Saat itu Jimin baru pulang dari Komite. Taehyung sendiri sudah pulang dari pukul 4 mengingat dia memang sudah tak mengikuti klub basket. Jungkook, si kelinci bongsor, juga sudah jarang bermain ke rumah karena disibukkan dengan latihan. Katanya beberapa minggu lagi klub basketnya akan bertanding untuk menuju tingkat nasional.

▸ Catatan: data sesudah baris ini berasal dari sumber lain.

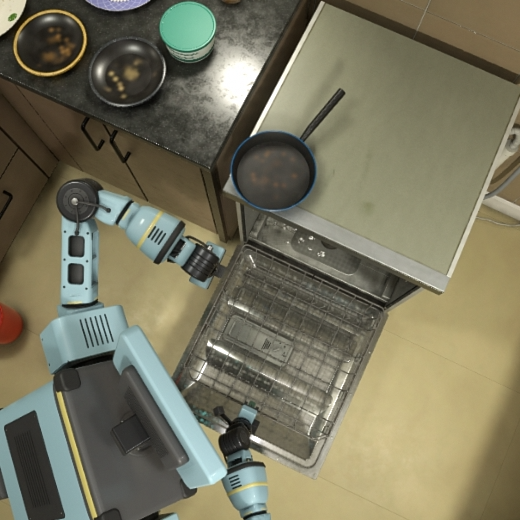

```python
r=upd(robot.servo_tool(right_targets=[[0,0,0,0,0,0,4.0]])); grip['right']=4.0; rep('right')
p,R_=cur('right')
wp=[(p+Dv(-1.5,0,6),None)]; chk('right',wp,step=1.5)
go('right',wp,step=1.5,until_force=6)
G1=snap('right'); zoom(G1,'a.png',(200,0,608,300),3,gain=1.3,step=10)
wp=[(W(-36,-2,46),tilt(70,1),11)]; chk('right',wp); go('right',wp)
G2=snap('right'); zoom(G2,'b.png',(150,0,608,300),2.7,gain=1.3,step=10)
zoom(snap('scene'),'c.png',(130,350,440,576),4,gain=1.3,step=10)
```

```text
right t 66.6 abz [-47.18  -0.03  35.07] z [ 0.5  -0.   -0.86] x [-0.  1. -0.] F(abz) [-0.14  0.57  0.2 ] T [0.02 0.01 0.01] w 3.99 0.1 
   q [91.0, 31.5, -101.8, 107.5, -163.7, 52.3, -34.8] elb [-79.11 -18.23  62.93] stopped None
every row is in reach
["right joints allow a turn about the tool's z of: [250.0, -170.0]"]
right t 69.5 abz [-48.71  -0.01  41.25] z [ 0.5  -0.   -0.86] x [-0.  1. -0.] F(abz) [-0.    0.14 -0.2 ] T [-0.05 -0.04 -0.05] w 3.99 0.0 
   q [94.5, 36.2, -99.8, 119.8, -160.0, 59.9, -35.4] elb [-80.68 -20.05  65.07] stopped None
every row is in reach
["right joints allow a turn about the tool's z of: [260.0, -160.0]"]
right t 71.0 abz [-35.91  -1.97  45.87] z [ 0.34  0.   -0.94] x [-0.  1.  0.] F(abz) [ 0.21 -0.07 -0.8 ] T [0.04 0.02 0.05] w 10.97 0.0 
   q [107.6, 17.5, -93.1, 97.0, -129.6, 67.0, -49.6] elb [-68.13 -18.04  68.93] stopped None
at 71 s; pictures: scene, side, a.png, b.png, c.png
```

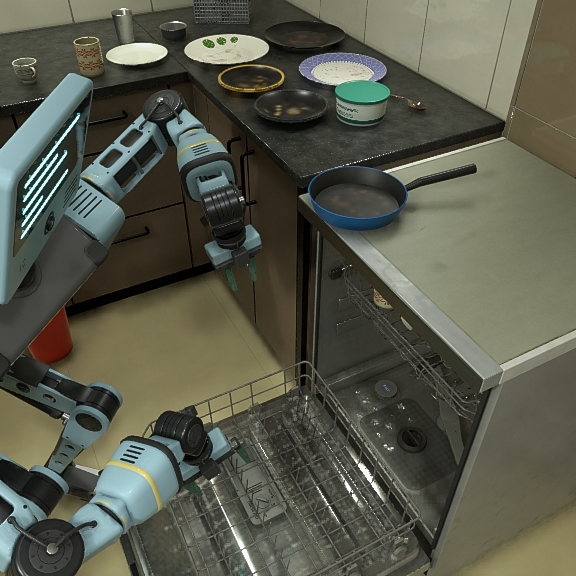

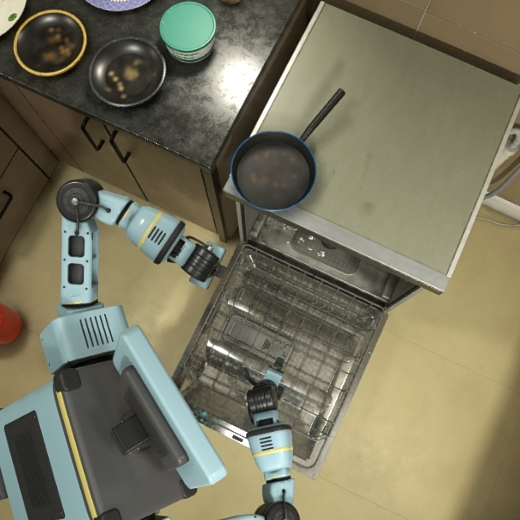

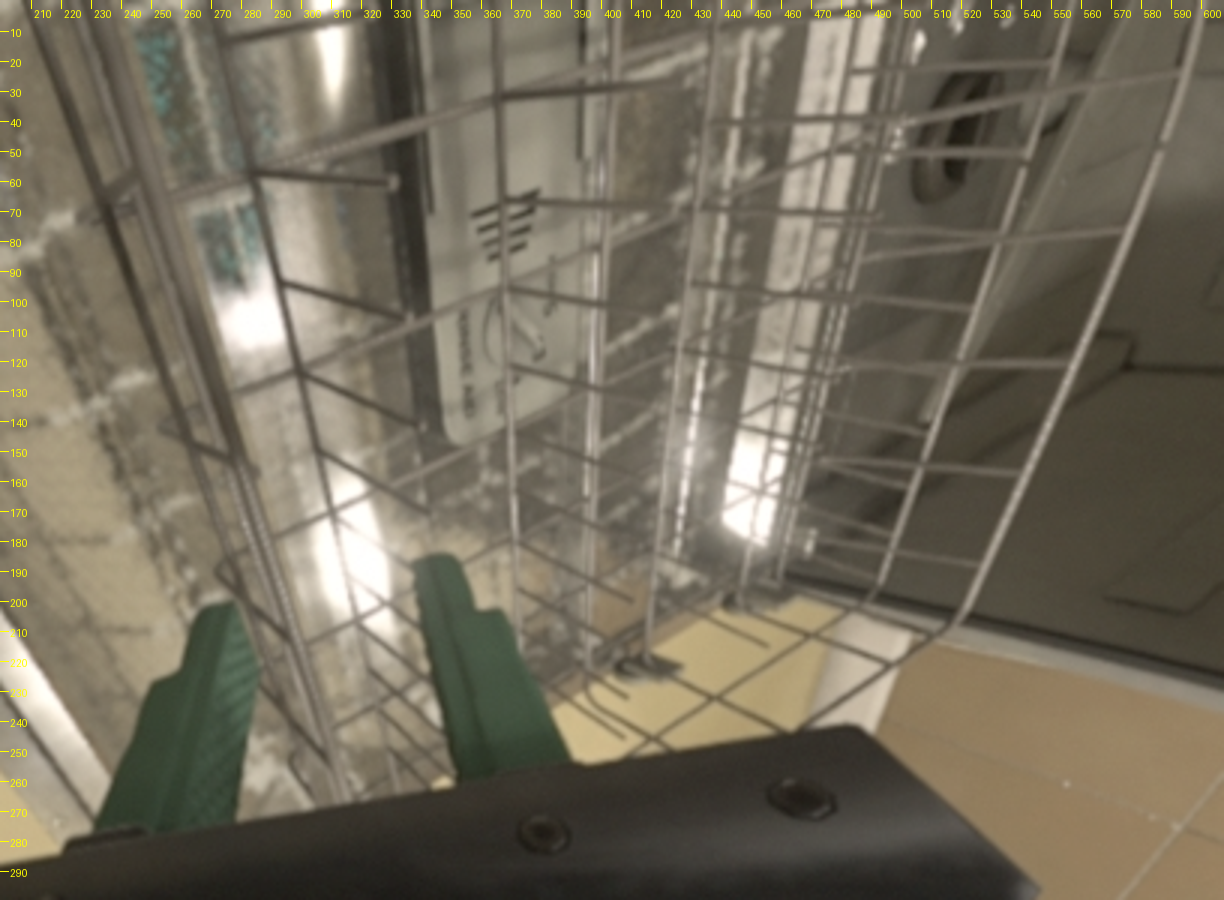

Jadi mau tidak mau dia memang harus berlatih lebih keras. Setelah Taehyung keluar dari klub, gelar ketua dilemparkan seluruhnya pada Jungkook, mengingat dia satu tingkat dengan Taehyung.

Jungkook sempat menolak namun setelah dirayu mati-matian oleh Taehyung, akhirnya dia setuju saja.

Setelah pulang dari Komite, Jimin melihat Taehyung terduduk diam sembari membaca buku di samping ranjang sang ayah. Sudah bisa ditebak, Taehyung setelah pulang dari sekolah dia langsung menuju kamar sang ayah. Mengingat seragam sekolah yang masih melekat di tubuhnya dan ranselnya yang tergeletak di bawah samping kursi rodanya.

Tanpa sengaja juga Jimin melihat sang ibu yang masuk ke kamar dan memarahi Taehyung yang masih menggunakan seragam sekolah itu.

"Setidaknya bersihkan tubuhmu dan pergilah makan. Aku tak ingin merawat dua orang sekaligus di rumah ini" 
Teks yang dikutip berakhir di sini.